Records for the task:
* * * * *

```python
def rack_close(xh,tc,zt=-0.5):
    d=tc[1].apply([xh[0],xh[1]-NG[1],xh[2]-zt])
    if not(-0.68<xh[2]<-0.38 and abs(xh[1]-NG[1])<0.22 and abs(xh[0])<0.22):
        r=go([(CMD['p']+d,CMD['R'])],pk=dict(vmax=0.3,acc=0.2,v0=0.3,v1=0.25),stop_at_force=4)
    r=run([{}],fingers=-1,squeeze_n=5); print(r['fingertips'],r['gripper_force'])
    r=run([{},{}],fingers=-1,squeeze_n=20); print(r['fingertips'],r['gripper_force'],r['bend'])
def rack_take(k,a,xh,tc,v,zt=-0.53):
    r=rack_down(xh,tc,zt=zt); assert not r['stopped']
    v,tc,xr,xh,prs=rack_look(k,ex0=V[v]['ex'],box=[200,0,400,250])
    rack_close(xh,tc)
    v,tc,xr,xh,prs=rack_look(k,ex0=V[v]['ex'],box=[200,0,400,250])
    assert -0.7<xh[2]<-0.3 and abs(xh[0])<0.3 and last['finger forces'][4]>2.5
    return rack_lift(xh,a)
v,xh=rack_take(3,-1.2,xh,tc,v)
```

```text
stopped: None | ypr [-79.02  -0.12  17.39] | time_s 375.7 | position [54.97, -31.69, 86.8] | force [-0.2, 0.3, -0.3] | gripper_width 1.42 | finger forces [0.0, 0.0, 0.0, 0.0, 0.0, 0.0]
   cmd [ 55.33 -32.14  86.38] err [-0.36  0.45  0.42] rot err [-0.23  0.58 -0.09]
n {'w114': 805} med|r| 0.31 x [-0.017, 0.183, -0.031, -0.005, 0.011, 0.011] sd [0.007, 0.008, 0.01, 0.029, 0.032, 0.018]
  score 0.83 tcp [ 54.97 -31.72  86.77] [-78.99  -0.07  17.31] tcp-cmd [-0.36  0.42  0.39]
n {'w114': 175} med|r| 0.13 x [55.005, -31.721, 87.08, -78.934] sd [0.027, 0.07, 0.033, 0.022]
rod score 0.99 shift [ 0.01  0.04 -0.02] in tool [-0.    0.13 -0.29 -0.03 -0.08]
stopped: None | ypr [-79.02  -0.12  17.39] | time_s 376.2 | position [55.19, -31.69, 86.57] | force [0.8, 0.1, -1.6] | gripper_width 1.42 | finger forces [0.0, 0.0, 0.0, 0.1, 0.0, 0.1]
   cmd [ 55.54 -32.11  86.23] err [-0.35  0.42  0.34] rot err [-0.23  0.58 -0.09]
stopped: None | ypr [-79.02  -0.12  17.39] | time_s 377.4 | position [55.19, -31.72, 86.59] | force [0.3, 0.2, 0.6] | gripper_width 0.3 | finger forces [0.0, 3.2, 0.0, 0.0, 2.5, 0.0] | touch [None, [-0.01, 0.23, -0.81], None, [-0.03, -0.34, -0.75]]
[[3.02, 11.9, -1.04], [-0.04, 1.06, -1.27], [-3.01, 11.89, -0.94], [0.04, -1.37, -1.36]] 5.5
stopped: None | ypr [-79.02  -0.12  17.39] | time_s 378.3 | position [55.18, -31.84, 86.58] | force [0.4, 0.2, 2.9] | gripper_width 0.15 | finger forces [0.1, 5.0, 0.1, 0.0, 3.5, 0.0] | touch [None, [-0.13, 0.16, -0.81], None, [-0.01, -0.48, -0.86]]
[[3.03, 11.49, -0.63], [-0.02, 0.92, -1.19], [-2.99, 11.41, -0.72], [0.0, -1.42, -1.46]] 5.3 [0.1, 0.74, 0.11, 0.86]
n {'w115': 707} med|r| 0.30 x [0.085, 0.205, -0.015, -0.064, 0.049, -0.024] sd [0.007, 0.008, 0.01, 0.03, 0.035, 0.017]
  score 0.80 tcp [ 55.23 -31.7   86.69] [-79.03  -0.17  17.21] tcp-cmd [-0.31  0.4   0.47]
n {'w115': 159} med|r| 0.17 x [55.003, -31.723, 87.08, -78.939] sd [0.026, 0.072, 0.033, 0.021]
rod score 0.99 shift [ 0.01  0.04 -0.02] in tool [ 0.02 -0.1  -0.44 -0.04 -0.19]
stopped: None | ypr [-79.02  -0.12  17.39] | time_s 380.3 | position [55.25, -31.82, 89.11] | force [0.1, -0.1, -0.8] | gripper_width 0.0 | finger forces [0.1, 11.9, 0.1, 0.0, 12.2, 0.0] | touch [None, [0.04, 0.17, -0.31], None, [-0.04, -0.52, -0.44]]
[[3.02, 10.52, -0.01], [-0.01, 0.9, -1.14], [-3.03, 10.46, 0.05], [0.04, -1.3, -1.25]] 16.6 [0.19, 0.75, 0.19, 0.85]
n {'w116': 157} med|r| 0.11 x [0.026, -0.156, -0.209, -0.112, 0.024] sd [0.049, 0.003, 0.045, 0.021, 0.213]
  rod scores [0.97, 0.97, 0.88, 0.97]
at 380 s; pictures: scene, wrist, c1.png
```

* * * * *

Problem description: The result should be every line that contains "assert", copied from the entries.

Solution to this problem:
    r=rack_down(xh,tc,zt=zt); assert not r['stopped']
    assert -0.7<xh[2]<-0.3 and abs(xh[0])<0.3 and last['finger forces'][4]>2.5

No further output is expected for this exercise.